Why can’t they either improve the speech recognition so you don’t need a keyboard, or make a built in fold out keyboard so that if you need one you’ve got one you can use?

This phone isn’t nearly as sturdy as my last, the venerable Nokia 6310i

Excellent battery life, good set of features and just damn near indestructible.

My sister has it now and she loves it.

Not too big, practical and a pretty sizable memory for text messages and phone numbers.

Plus, you get to store multiple contact details under each personal entry just like most modern phones.

But, it had to go.

I needed to be able to integrate my phone with my workflow…

Oddly enough my last one was a Nokia 6310i too. Great phone, I just needed more. As mine is supplied by my employers, I bought my Treo on eBay, and stuck the (work) sim card into it. Works just fine. The 6310i is still sitting in my desk drawer at home (coz my employers will want it back if/when I leave).
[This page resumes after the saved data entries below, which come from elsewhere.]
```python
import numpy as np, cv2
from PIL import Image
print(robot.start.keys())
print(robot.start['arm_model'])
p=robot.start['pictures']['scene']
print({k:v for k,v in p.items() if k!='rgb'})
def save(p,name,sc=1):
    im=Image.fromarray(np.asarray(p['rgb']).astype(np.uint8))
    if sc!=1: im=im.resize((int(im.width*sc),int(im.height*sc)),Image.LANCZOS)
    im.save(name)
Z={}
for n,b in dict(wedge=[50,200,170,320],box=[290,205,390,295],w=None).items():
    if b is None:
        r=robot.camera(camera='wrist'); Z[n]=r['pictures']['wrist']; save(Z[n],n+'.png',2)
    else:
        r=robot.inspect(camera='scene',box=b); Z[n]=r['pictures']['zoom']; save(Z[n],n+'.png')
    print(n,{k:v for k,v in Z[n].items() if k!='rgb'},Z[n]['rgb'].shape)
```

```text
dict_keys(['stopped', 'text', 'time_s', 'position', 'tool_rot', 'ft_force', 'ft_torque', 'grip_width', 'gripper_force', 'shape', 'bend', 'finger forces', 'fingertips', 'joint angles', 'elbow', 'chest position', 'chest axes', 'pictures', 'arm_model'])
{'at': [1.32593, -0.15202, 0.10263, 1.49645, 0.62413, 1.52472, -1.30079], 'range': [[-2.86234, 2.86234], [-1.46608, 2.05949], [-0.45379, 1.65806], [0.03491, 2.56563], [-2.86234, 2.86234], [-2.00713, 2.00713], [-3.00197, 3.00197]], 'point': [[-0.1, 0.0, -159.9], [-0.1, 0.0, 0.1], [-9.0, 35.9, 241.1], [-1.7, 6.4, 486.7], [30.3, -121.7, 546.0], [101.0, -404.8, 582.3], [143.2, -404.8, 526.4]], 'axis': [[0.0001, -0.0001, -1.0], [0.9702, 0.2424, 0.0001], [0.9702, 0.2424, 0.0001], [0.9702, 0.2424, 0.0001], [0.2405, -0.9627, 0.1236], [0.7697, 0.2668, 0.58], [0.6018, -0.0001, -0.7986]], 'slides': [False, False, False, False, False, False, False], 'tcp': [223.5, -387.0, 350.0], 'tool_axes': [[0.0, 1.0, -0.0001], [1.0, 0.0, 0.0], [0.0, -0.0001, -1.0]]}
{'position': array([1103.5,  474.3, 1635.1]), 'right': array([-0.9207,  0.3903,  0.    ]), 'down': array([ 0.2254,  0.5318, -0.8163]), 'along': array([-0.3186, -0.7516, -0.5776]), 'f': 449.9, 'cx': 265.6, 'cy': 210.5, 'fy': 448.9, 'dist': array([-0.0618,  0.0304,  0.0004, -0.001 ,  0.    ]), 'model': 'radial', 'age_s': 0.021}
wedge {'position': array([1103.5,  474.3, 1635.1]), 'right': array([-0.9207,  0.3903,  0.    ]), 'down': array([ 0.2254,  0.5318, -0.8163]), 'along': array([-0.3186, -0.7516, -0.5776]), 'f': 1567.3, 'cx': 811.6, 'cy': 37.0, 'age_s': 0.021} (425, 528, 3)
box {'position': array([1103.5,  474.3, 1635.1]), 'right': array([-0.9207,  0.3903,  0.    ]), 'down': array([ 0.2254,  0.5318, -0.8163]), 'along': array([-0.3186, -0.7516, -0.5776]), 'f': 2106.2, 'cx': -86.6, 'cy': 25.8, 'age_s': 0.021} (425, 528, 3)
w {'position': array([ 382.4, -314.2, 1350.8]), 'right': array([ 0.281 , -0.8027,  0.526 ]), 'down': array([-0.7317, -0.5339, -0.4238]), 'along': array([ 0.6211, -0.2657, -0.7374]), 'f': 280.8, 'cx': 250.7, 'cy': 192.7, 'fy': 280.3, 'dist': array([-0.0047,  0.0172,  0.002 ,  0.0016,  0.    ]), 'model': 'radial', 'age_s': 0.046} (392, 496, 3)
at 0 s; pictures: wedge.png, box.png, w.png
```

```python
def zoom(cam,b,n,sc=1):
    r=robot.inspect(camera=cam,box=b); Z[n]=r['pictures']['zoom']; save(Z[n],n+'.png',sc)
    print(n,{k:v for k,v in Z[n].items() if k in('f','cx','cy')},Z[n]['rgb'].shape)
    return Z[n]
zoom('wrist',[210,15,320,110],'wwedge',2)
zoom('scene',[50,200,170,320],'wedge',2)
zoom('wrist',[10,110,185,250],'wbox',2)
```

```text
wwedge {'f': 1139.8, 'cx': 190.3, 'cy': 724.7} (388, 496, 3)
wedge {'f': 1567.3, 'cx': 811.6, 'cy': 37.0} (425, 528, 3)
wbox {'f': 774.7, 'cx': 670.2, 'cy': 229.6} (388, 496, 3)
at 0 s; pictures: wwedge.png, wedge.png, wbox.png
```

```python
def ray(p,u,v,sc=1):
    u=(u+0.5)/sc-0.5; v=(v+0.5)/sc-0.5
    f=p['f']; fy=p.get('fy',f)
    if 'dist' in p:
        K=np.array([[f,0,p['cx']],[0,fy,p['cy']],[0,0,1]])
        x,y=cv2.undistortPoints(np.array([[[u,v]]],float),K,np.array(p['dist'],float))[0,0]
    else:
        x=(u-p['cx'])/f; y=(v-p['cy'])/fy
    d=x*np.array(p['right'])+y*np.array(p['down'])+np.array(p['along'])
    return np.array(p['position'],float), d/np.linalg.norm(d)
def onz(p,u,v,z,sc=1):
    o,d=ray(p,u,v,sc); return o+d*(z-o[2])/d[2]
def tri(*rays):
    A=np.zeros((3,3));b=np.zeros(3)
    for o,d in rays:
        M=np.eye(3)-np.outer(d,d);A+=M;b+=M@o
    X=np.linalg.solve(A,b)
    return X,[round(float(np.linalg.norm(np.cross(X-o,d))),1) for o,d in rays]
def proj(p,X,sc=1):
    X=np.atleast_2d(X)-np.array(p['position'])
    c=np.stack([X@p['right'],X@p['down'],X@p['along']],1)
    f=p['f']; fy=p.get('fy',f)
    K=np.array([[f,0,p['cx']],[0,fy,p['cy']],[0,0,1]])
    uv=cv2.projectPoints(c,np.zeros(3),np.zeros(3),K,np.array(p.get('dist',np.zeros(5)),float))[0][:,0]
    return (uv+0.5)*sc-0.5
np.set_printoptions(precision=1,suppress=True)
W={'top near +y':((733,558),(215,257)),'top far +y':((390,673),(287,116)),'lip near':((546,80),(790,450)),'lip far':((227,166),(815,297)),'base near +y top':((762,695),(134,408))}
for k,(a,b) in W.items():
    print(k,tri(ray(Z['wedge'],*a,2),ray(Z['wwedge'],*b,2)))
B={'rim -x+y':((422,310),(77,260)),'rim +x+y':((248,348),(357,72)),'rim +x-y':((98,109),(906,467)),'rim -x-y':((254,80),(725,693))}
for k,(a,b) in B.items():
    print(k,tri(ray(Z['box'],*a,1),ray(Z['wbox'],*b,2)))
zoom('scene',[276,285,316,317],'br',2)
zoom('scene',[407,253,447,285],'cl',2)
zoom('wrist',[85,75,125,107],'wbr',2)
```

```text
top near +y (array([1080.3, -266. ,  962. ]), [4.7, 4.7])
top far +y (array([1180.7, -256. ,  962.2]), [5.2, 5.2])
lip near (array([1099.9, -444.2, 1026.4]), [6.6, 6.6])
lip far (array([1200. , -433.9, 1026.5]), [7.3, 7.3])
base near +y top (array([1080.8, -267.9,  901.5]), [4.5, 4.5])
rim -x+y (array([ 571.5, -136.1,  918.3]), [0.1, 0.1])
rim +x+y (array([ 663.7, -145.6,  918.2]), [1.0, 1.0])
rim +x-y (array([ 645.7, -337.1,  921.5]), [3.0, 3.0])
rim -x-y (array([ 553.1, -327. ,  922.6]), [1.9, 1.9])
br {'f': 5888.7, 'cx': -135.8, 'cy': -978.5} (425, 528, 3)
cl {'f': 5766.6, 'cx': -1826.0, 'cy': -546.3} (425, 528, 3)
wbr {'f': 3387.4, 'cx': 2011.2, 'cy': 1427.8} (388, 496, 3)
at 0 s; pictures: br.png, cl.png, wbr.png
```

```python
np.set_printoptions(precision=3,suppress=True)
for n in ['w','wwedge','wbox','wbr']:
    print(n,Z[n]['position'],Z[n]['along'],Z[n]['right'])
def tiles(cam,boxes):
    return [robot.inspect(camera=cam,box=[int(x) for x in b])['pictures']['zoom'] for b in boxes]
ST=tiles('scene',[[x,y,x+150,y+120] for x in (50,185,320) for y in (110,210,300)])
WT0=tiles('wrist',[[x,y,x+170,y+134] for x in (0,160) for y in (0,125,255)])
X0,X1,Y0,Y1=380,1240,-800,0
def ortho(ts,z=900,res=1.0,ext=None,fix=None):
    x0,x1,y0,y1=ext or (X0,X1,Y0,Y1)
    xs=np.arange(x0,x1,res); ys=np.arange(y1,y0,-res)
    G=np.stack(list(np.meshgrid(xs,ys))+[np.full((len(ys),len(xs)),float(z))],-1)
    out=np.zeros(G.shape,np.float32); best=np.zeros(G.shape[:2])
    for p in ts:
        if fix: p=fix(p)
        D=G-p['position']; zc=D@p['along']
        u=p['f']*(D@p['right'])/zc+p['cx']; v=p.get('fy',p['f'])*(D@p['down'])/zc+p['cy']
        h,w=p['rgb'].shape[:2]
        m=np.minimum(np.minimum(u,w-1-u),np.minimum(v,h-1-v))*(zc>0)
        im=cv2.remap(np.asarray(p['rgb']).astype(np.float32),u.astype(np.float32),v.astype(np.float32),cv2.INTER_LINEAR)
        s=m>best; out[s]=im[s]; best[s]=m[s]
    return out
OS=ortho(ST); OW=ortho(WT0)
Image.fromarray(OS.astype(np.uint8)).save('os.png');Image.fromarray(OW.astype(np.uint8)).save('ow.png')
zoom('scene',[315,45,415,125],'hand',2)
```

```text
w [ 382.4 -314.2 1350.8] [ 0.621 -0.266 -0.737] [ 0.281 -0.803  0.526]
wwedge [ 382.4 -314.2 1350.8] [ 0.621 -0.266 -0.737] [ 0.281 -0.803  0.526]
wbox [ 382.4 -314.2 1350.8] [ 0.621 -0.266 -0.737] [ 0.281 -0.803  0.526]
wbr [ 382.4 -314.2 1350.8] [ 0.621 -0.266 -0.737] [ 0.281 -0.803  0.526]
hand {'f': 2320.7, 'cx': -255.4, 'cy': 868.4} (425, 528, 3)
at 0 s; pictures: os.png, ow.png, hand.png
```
“The 6310i is still sitting in my desk drawer at home (coz my employers will want it back if/when I leave).”

And do what with it?

Use it as a door stop?

Who the hell is going to want to use an out-of-date phone like that?

A nice phone yes, but it’s almost like wearing someone elses’ socks, isn’t it?

That’s the thing about stuff your employers give you – you can’t throw it away, no matter how useless, because they always want it back! Even if they just tick a box and throw it away themselves.

If I leave while it can still be used, then, yes, it’ll be given to someone else. On the other hand, it’s a free phone for whoever gets it.

On the negative side I’ll also have to give back the sim card! that’ll hurt more!

I’d had Nokias from day one, starting with an 8110 (used in The Matrix) through various other models, including a 6310, until I jumped ship and went with a SonyEricsson Z600 – basically a foldable T630.

As you said: camera’s shite, but otherwise not bad.